Quel est donc le facteur qui a permis la signature d’un accord jusqu’ici impossible ? A potron-minet, l’heure de la rédaction de ce billet, les agences n’ont encore diffusé que des notes faméliques. Mais il est permis d’en dégager l’esprit. Ce qui bloquait, c’était le refus grec de passer sous tutelle de l’Europe. Il semble que l’on ait contourné la difficulté en permettant à Athènes de sauver la face : l’Etat grec alimentera un compte sur lequel les créanciers ont obtenu un ATD, un avis à tiers détenteur, comme celui que vous colle notre administration fiscale quand elle perd son maigre capital de patience dans le recouvrement des sommes qui lui sont dues. Ce n’est donc pas une « tutelle » consensuelle qui est infligée à Athènes, mais une ponction directe sur les revenus de l’Etat, qui seront affectés en priorité aux créanciers.

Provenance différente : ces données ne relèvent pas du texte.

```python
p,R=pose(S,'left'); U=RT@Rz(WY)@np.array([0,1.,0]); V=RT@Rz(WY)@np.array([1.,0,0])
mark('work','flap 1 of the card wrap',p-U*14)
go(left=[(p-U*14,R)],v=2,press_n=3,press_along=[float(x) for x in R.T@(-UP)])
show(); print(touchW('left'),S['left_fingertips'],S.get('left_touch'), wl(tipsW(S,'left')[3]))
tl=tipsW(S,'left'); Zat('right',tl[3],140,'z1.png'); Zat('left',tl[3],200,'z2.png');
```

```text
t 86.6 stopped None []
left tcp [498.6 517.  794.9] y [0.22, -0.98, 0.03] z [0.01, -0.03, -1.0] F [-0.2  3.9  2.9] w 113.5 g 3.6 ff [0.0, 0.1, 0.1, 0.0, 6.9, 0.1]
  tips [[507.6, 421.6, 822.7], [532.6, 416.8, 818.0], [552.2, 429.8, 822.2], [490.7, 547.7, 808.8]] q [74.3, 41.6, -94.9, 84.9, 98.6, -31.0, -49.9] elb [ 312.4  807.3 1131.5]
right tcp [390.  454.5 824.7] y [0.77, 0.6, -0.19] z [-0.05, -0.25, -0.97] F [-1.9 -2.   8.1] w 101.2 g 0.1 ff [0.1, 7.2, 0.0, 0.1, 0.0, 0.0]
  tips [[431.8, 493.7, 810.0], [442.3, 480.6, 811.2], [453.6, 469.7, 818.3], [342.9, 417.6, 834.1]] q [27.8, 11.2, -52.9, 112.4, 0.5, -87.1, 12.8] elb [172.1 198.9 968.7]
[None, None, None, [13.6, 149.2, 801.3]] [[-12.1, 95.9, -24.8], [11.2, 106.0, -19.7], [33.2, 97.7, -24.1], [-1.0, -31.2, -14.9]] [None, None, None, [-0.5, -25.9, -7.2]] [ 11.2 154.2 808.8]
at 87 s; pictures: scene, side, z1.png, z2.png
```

Une saisie-arrêt qui ne laisse pas, dans les mains du débiteur, les revenus nécessaires à son minimum vital. Si nous ne faisons pas de contresens dans l’analyse de l’accord, se trouve alors démontré, une fois de plus, l’adage selon lequel l’homme n’apprend rien de son expérience. Car tous les usuriers de la Terre savent, depuis toujours, qu’il ne faut jamais condamner à mort un débiteur défaillant : c’est le meilleur moyen de perdre définitivement tout son fric.

La recette du jour

Capital d’estime

Vous avez imprudemment prêté beaucoup d’argent à votre voisin, qui gère ses affaires avec une désinvolture inguérissable. Son incurie et sa mauvaise foi vous tapent sur les nerfs, ce qui est bien compréhensible. Mais il faut vous faire à l’idée que vous allez trinquer. Ne coupez pas les vivres au débiteur : ventre affamé n’a pas d’oreille. Vous perdriez alors tout votre capital et le peu d’estime dont vous crédite encore l’opinion publique.